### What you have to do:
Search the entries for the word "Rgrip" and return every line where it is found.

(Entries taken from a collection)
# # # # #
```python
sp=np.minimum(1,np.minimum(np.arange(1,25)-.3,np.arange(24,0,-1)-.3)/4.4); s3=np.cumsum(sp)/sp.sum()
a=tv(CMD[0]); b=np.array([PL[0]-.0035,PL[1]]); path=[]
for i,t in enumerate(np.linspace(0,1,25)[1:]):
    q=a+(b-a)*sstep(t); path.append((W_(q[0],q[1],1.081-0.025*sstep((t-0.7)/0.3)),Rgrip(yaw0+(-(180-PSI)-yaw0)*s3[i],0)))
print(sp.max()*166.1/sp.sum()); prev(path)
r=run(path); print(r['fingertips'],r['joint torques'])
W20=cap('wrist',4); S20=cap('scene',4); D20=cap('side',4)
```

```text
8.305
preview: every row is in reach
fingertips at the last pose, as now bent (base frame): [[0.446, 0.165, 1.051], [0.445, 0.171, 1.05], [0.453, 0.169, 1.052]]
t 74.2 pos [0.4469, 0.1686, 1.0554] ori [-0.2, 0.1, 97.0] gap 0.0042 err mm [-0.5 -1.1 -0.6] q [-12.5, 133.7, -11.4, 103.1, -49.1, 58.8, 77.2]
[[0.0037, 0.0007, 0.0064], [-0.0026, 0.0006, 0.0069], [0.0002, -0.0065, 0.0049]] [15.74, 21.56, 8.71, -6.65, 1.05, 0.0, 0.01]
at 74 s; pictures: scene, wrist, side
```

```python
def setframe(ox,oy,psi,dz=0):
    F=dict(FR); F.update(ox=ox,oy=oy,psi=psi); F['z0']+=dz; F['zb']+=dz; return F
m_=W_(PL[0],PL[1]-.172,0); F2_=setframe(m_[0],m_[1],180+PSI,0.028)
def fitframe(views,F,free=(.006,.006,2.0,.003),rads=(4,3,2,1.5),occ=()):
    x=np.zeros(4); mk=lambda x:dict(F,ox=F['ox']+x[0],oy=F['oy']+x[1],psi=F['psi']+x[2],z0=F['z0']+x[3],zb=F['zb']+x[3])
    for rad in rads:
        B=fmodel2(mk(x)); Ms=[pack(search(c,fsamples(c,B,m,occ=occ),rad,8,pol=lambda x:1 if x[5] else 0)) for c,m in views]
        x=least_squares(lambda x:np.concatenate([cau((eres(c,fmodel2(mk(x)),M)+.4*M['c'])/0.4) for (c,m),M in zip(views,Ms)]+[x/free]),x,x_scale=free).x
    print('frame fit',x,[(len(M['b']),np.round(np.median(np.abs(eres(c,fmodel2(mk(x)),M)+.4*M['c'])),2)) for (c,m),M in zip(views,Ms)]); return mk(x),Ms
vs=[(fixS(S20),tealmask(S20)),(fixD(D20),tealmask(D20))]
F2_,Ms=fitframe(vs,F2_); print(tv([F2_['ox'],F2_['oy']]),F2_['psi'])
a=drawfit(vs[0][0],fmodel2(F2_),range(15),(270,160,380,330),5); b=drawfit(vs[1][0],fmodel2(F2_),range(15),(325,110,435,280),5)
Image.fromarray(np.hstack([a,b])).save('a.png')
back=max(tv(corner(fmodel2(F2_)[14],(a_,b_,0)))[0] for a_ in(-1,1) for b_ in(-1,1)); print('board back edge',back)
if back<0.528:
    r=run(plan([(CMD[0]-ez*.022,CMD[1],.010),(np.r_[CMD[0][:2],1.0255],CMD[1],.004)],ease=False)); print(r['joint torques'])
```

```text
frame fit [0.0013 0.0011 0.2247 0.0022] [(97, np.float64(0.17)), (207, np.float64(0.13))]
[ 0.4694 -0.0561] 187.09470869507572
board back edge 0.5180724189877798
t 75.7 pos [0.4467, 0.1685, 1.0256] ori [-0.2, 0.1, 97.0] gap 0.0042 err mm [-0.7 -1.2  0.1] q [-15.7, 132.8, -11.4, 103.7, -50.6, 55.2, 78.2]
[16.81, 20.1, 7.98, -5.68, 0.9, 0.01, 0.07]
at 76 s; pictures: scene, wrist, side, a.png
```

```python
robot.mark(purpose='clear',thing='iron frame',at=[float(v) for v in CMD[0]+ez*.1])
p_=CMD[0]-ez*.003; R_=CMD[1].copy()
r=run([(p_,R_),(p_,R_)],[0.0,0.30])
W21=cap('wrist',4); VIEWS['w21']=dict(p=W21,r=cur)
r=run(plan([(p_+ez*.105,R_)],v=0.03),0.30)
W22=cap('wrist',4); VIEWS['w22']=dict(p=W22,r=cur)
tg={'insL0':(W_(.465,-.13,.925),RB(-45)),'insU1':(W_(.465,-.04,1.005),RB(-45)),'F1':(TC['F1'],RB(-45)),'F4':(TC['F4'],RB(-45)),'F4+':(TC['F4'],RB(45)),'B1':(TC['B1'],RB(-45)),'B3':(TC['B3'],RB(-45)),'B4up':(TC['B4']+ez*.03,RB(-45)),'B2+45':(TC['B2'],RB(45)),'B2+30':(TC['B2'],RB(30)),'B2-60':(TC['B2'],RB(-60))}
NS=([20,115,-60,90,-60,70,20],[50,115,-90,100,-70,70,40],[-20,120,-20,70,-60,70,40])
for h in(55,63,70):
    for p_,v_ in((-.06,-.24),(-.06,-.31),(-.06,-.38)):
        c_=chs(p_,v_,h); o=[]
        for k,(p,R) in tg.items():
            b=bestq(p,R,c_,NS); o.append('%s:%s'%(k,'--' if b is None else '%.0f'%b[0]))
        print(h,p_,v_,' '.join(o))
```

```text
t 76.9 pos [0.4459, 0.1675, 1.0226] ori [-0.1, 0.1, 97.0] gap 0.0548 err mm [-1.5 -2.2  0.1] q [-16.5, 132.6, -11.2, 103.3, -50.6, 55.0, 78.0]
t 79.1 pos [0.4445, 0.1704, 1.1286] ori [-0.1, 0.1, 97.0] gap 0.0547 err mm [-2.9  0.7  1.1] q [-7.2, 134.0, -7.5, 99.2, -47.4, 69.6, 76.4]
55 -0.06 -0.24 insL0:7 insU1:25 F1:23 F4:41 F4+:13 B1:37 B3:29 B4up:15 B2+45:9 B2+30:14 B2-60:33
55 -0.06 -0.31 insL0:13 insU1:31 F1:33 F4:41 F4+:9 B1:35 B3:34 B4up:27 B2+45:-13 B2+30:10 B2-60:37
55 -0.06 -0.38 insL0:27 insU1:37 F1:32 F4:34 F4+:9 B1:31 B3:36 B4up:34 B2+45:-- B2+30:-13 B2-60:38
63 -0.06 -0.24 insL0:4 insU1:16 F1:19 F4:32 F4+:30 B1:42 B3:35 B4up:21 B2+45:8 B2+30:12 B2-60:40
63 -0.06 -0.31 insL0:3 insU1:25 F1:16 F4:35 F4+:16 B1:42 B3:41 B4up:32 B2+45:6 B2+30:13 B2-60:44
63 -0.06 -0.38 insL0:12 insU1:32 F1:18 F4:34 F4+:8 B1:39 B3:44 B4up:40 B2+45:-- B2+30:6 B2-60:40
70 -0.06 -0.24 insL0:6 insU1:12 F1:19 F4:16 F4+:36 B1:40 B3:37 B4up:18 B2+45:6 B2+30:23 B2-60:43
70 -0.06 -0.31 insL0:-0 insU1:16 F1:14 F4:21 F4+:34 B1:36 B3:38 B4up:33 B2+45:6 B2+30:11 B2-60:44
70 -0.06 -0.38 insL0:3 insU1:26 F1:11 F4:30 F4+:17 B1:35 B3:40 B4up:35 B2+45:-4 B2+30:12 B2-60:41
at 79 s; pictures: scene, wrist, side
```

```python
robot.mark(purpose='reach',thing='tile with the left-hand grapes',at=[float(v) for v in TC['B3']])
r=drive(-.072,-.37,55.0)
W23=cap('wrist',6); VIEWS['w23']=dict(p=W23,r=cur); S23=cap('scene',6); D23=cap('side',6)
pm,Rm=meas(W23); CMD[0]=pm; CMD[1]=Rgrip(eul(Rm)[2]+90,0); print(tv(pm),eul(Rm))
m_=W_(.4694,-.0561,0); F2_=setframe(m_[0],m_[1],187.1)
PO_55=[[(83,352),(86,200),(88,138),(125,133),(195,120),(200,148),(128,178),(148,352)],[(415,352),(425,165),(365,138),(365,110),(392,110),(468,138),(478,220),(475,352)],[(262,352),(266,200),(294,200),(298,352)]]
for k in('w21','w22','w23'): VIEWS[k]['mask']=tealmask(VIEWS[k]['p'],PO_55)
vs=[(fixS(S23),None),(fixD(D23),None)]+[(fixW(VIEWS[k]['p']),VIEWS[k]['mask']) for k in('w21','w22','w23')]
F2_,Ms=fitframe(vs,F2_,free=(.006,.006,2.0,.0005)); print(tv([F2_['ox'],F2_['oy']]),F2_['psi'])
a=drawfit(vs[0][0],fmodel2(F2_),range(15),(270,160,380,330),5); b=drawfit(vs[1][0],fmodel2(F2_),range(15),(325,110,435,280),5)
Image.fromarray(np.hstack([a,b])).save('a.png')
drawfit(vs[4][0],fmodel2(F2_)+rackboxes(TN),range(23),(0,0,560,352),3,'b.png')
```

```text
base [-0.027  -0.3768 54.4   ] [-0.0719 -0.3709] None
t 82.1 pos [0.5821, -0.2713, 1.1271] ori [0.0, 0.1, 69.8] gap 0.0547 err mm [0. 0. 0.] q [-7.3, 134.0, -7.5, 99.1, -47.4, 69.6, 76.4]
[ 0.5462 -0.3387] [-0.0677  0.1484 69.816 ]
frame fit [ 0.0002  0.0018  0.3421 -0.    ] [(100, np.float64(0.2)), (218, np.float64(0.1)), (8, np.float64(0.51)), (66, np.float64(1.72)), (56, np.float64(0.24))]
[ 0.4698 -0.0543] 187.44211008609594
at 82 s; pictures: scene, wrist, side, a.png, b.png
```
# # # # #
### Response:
    q=a+(b-a)*sstep(t); path.append((W_(q[0],q[1],1.081-0.025*sstep((t-0.7)/0.3)),Rgrip(yaw0+(-(180-PSI)-yaw0)*s3[i],0)))
pm,Rm=meas(W23); CMD[0]=pm; CMD[1]=Rgrip(eul(Rm)[2]+90,0); print(tv(pm),eul(Rm))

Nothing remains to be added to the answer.